PORT-AU-PRINCE, (Reuters) – Haiti’s government is ready to issue a diplomatic passport to ousted former President Jean-Bertrand Aristide, opening the way for his possible return home from exile in South Africa, a senior official said today.
“The Council of Ministers, under the leadership of President Rene Preval, decided that a diplomatic passport be issued to President Aristide, if he asks for it,” Fritz Longchamp, general secretary for the presidency, told Reuters.
Aristide, a firebrand leftist ex-Roman Catholic priest who became Haiti’s first freely elected president in 1990 before his later ouster, said earlier this month he was ready to return to his homeland “today, tomorrow, at any time.”

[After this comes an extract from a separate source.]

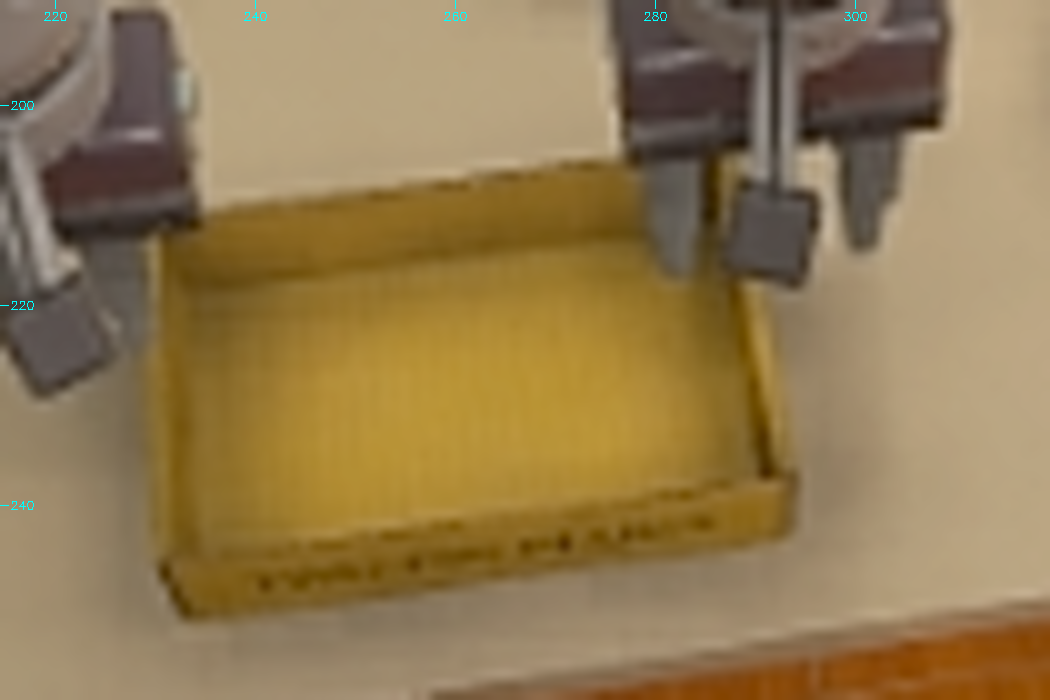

Major western aid donors to Haiti like the United States have been wary about his possible return to the poor, earthquake-battered and volatile Caribbean nation.
He remains very popular at home and some fear he could mobilize supporters who could disrupt an already confused ongoing presidential and legislative elections process. Aristide’s Fanmi Lavalas party was banned from taking part.
His Miami-based lawyer, Ira J. Kurzban, today formally requested the diplomatic passport in a letter sent to Haiti’s Minister of Foreign Affairs Marie-Michele Rey and Minister of the Interior Paul Antoine Bien-Aime.
Aristide’s plans to return home follows the controversial return to Haiti on Jan. 16 of former dictator Jean-Claude “Baby Doc” Duvalier. Duvalier, 59, now faces charges in Haiti of corruption, theft and crimes against humanity.